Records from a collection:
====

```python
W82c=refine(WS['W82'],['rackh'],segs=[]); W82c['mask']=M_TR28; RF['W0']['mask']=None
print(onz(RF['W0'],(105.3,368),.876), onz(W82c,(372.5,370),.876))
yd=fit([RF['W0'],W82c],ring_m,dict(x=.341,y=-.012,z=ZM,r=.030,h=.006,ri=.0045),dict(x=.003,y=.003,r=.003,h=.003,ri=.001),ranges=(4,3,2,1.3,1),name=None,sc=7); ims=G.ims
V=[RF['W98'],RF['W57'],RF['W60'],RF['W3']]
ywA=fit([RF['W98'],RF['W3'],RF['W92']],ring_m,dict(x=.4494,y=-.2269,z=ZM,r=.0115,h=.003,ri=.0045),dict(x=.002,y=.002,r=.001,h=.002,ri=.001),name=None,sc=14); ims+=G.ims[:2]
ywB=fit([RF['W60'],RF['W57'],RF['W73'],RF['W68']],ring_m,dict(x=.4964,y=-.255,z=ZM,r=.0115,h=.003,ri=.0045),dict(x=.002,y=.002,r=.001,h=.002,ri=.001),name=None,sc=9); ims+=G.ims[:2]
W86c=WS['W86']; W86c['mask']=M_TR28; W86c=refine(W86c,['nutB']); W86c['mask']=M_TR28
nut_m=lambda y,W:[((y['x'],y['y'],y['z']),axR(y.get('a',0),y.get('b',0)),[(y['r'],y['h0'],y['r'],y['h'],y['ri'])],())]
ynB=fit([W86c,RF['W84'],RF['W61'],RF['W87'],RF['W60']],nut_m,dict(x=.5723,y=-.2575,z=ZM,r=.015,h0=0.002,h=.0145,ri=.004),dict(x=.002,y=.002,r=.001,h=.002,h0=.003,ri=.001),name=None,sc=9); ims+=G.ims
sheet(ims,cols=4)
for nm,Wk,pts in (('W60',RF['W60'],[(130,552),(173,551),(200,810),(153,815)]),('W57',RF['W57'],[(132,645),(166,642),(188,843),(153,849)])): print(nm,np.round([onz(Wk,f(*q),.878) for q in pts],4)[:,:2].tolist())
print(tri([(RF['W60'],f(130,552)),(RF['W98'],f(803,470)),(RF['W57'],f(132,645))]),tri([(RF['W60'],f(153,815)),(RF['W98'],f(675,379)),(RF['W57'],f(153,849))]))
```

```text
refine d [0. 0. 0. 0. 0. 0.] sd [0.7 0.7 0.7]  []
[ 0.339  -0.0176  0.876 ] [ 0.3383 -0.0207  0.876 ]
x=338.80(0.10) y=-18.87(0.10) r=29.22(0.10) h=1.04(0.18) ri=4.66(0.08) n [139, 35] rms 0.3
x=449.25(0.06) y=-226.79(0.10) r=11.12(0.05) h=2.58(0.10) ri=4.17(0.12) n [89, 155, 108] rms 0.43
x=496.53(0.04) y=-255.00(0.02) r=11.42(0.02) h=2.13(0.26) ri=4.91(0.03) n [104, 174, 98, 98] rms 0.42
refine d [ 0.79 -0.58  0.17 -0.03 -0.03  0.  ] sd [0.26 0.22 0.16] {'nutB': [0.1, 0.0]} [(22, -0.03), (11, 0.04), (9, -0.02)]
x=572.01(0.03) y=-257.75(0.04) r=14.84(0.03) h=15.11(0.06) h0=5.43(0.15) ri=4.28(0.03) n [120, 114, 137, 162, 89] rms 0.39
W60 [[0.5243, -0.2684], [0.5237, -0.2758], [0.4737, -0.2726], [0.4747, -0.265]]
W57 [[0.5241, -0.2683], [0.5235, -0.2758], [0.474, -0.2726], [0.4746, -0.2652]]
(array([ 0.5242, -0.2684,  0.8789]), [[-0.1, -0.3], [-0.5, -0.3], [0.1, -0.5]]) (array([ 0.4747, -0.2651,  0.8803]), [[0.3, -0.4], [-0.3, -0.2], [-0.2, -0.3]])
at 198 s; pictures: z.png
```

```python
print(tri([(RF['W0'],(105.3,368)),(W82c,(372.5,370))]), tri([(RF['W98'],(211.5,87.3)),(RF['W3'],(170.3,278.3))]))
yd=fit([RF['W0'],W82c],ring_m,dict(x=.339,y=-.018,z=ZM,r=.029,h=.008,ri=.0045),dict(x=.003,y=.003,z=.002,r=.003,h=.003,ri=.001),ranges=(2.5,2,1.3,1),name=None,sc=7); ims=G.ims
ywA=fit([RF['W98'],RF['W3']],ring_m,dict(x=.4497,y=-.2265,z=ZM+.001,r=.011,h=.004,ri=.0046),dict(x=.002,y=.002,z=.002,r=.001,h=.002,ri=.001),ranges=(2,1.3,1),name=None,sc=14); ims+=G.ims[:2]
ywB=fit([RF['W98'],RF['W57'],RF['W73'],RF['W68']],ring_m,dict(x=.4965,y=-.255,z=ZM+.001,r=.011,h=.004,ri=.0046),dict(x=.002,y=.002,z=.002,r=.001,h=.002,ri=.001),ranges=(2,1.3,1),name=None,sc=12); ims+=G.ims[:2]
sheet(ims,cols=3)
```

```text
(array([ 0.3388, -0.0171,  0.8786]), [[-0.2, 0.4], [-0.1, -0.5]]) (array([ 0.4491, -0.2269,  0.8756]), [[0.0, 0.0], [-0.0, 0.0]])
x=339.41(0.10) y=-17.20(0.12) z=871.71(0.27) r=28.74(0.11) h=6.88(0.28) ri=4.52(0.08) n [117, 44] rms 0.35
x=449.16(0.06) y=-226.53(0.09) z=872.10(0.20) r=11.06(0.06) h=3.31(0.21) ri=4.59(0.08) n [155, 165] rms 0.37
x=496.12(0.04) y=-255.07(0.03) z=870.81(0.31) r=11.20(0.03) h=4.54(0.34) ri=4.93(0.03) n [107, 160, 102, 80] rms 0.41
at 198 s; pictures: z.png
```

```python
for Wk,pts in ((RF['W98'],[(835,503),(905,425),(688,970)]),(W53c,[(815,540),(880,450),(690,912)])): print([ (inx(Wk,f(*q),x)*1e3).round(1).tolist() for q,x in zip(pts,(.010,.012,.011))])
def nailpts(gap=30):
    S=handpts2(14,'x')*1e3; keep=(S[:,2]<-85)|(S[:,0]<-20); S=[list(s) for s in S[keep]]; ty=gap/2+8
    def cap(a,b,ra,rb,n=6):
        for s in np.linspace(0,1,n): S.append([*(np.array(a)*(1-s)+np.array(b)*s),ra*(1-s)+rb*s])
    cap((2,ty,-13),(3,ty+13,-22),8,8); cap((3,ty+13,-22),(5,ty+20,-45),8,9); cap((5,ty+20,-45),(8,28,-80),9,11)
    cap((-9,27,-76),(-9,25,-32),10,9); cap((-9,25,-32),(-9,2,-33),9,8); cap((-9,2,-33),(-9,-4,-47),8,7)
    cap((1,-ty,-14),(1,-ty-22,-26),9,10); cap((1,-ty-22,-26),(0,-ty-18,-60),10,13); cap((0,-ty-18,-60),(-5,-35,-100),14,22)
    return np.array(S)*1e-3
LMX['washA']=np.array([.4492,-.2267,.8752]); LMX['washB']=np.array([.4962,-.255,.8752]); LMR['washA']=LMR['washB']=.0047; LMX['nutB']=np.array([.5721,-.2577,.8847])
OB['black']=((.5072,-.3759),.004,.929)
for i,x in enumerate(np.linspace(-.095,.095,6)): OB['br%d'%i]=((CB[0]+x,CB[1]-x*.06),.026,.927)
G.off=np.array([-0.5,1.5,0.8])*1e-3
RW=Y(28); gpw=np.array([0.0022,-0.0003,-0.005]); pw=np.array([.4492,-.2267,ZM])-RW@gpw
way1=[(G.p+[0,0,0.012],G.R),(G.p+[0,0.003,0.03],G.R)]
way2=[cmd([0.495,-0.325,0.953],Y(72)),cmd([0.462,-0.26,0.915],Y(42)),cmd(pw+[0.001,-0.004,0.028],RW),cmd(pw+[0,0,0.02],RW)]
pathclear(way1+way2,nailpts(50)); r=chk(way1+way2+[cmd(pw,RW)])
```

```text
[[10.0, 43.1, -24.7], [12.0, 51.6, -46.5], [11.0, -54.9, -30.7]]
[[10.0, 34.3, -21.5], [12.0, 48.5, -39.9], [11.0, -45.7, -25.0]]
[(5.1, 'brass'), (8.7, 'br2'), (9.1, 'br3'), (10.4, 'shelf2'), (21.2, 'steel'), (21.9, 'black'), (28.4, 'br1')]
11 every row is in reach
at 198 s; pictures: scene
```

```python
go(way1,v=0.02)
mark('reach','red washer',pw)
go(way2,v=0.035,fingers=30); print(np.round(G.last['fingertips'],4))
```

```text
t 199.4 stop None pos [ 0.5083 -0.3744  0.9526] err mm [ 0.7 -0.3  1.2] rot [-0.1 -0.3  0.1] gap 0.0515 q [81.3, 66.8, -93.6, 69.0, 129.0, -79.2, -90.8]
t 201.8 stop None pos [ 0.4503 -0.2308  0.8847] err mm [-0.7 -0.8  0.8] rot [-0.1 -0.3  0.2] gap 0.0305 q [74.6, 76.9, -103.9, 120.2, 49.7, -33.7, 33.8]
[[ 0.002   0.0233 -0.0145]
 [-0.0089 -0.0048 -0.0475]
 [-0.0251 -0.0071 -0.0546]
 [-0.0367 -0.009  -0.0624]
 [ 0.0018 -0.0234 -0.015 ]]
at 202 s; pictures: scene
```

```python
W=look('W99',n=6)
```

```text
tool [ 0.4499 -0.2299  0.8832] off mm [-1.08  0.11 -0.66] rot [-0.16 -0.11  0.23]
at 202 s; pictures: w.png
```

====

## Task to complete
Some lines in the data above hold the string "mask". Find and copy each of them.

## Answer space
W82c=refine(WS['W82'],['rackh'],segs=[]); W82c['mask']=M_TR28; RF['W0']['mask']=None
W86c=WS['W86']; W86c['mask']=M_TR28; W86c=refine(W86c,['nutB']); W86c['mask']=M_TR28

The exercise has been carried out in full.